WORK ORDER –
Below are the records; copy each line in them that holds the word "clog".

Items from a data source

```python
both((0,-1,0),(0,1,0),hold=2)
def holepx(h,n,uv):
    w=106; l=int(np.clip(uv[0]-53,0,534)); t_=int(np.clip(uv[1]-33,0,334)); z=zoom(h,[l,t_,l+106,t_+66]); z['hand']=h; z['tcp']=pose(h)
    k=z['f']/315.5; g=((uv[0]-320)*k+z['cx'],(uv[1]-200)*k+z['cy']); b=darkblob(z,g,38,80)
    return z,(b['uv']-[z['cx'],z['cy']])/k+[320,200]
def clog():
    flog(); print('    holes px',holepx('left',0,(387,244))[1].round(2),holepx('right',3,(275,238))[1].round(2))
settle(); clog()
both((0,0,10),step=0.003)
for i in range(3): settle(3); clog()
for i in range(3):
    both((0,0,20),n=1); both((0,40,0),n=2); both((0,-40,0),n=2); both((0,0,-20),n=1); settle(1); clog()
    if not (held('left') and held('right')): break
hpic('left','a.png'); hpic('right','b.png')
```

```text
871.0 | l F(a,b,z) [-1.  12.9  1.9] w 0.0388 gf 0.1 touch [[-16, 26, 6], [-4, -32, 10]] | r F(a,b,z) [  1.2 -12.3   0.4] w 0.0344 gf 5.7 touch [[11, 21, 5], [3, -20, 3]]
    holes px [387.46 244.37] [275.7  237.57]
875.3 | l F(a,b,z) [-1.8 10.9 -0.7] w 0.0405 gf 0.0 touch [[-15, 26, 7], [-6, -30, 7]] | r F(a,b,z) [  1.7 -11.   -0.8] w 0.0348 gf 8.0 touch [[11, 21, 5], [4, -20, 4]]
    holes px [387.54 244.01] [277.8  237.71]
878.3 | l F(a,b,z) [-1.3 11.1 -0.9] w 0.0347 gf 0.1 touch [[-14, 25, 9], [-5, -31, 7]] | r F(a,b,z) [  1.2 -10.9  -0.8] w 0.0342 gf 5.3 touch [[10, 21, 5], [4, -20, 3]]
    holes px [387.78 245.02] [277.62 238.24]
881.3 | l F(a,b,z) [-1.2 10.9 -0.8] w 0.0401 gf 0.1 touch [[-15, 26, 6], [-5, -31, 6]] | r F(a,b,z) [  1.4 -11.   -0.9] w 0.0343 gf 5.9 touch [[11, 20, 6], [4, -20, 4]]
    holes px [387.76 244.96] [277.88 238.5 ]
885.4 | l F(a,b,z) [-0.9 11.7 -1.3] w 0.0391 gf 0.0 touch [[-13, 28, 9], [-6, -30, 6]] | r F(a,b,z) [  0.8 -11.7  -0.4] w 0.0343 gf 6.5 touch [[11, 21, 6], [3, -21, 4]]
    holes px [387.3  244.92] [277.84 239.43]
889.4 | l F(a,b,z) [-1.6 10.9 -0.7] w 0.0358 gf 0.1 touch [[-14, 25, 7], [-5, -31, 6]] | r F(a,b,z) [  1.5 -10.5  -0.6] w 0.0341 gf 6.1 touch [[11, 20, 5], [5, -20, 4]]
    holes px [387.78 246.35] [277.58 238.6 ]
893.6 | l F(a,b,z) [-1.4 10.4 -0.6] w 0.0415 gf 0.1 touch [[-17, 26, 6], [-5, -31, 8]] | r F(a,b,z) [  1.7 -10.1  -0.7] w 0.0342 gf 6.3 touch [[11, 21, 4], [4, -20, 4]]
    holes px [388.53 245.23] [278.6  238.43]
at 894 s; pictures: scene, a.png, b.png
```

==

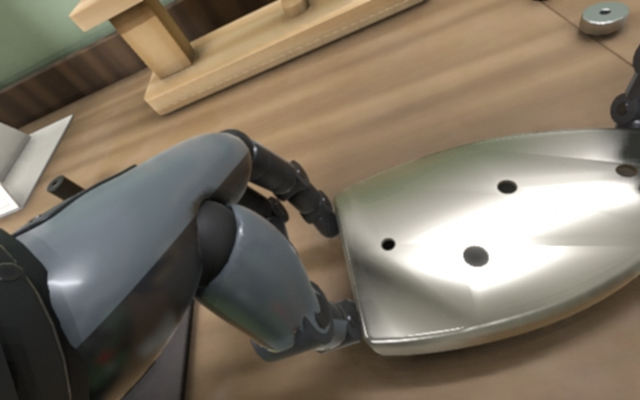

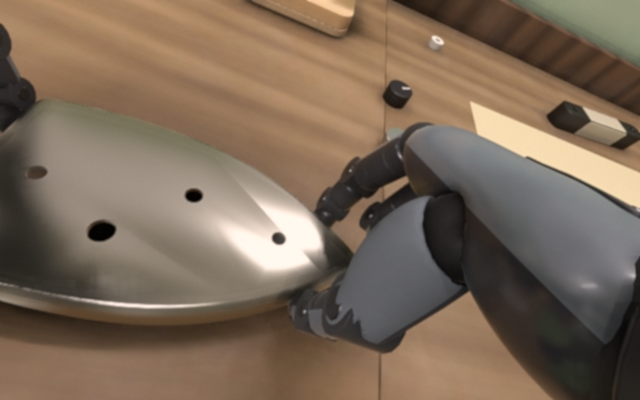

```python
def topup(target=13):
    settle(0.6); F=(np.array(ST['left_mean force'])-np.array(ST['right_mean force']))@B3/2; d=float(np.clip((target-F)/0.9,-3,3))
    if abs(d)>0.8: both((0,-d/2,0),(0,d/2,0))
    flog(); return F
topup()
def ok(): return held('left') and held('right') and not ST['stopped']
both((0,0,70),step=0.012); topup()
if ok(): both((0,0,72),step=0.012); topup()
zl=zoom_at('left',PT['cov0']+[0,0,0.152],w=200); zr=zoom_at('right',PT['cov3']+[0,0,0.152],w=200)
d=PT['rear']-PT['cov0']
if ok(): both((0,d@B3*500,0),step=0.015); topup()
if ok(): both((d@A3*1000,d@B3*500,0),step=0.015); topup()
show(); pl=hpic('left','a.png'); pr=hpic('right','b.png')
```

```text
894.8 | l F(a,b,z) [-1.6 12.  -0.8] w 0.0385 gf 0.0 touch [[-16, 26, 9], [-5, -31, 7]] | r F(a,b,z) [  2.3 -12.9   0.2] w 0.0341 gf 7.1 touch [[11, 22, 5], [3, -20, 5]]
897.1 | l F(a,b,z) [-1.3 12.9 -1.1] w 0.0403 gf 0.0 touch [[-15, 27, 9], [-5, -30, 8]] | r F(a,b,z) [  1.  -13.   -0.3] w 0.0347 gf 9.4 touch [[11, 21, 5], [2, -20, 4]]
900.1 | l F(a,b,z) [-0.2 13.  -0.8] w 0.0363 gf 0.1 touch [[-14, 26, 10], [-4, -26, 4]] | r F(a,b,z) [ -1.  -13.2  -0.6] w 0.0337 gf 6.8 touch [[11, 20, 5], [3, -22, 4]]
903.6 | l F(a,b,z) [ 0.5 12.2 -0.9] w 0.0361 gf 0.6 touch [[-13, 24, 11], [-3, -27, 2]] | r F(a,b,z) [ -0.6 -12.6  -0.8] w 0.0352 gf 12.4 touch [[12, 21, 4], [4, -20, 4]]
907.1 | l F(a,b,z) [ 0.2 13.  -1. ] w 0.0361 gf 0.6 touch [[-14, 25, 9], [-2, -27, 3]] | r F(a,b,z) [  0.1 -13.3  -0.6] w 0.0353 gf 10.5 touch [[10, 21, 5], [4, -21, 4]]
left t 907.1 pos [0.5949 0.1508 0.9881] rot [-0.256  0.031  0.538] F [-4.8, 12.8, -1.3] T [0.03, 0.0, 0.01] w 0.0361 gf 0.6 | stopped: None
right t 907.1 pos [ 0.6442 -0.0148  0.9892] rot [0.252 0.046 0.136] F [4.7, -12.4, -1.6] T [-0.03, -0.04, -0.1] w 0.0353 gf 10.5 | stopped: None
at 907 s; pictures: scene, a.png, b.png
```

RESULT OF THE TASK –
def clog():
settle(); clog()
for i in range(3): settle(3); clog()
    both((0,0,20),n=1); both((0,40,0),n=2); both((0,-40,0),n=2); both((0,0,-20),n=1); settle(1); clog()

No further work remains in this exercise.